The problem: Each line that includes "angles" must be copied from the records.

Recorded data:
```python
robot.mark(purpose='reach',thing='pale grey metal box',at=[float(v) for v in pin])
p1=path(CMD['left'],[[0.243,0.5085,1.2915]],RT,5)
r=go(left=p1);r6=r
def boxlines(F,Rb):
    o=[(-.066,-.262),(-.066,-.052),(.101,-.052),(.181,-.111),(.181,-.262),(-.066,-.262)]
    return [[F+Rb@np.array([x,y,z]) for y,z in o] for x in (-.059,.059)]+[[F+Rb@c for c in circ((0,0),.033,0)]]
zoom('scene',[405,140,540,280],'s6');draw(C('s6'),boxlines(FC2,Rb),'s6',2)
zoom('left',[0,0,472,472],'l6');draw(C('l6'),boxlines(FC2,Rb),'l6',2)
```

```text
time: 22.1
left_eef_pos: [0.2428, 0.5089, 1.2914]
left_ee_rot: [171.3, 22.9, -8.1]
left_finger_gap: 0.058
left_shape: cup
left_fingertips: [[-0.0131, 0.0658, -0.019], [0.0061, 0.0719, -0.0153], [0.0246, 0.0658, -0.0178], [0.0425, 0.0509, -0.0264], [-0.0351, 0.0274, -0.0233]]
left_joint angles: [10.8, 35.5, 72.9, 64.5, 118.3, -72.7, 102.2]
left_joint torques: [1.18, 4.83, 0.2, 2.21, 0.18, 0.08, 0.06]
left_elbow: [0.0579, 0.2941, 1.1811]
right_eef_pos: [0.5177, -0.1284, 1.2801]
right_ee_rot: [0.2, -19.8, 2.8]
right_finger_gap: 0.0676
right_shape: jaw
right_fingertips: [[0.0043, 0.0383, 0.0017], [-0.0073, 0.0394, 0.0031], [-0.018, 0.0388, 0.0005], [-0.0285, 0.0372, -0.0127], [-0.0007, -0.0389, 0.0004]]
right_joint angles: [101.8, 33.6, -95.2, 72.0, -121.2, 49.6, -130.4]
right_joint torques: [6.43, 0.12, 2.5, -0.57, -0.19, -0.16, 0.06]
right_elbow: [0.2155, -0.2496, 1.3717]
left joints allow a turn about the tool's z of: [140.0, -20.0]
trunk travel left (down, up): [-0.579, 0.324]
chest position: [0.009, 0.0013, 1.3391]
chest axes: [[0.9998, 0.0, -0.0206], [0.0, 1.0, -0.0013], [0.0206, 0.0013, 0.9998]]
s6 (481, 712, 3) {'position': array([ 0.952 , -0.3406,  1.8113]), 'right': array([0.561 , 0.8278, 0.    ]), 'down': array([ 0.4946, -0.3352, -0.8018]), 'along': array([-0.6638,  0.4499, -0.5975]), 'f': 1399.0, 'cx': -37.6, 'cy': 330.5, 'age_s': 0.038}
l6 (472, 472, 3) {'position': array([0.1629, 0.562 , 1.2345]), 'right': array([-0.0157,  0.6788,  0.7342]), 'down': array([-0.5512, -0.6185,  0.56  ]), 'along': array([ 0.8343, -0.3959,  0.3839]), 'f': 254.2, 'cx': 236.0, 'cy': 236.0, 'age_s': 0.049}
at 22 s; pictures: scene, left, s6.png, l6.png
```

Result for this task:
left_joint angles: [10.8, 35.5, 72.9, 64.5, 118.3, -72.7, 102.2]
right_joint angles: [101.8, 33.6, -95.2, 72.0, -121.2, 49.6, -130.4]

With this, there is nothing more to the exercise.